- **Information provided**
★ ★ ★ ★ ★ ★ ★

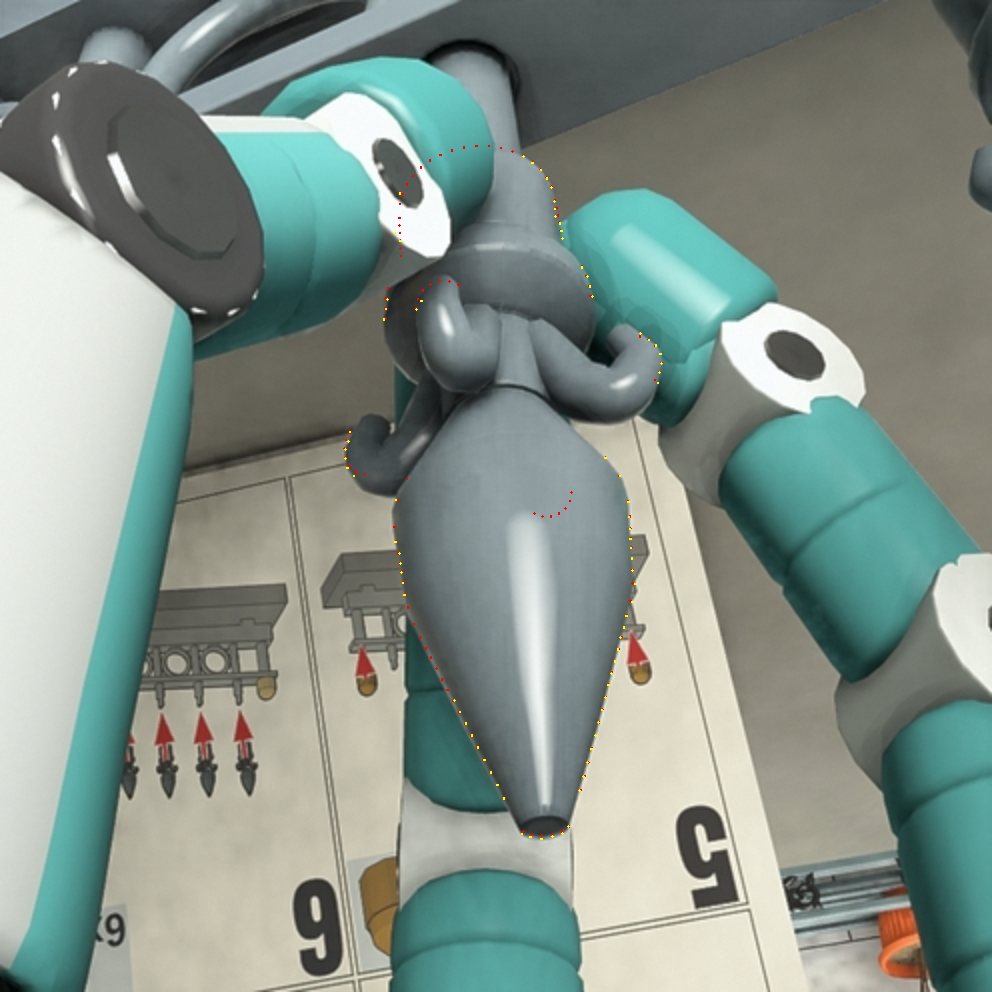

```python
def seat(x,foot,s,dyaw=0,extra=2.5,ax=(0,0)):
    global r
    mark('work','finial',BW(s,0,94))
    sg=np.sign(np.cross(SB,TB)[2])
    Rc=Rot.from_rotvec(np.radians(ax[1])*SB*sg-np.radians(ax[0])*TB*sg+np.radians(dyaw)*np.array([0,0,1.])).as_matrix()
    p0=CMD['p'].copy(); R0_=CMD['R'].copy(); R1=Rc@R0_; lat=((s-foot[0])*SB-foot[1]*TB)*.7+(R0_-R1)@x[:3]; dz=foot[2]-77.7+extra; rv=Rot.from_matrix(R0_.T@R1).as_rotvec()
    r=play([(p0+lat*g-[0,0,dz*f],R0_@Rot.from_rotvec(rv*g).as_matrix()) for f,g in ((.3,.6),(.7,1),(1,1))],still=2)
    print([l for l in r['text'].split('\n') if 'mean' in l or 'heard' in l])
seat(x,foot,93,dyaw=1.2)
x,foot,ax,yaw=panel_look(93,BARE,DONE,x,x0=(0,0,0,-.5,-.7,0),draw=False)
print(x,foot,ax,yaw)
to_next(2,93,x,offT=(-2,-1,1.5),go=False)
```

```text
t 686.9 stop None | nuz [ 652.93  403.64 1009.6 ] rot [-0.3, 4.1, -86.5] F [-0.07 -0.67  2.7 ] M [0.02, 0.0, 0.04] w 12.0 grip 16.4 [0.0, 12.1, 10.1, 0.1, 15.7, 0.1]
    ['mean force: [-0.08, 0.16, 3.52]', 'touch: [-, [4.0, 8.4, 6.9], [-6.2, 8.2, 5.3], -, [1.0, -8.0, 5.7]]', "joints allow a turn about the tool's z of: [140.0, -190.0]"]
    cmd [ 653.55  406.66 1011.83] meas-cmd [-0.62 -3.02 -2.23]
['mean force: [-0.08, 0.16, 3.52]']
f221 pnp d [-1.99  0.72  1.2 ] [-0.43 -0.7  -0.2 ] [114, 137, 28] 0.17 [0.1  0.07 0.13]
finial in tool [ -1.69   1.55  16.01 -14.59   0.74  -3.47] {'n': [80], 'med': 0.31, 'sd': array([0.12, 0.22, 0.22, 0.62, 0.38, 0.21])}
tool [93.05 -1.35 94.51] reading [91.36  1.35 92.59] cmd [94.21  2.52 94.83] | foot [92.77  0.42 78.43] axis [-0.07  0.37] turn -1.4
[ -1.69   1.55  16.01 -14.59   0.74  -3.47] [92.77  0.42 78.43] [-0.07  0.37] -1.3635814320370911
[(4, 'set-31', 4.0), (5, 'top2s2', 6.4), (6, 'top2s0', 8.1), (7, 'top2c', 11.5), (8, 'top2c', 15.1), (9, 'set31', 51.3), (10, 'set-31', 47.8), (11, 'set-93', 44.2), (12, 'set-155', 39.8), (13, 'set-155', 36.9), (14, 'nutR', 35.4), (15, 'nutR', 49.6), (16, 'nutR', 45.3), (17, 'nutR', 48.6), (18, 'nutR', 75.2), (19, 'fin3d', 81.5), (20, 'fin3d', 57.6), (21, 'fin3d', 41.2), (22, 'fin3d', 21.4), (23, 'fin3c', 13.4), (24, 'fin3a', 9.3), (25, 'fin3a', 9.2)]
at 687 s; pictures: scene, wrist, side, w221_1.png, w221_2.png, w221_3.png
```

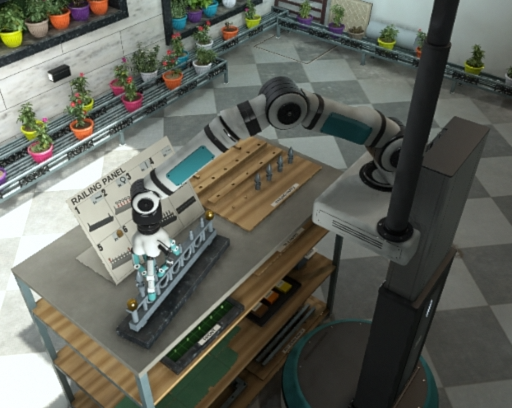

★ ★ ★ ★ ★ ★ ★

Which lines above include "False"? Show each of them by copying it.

x,foot,ax,yaw=panel_look(93,BARE,DONE,x,x0=(0,0,0,-.5,-.7,0),draw=False)
to_next(2,93,x,offT=(-2,-1,1.5),go=False)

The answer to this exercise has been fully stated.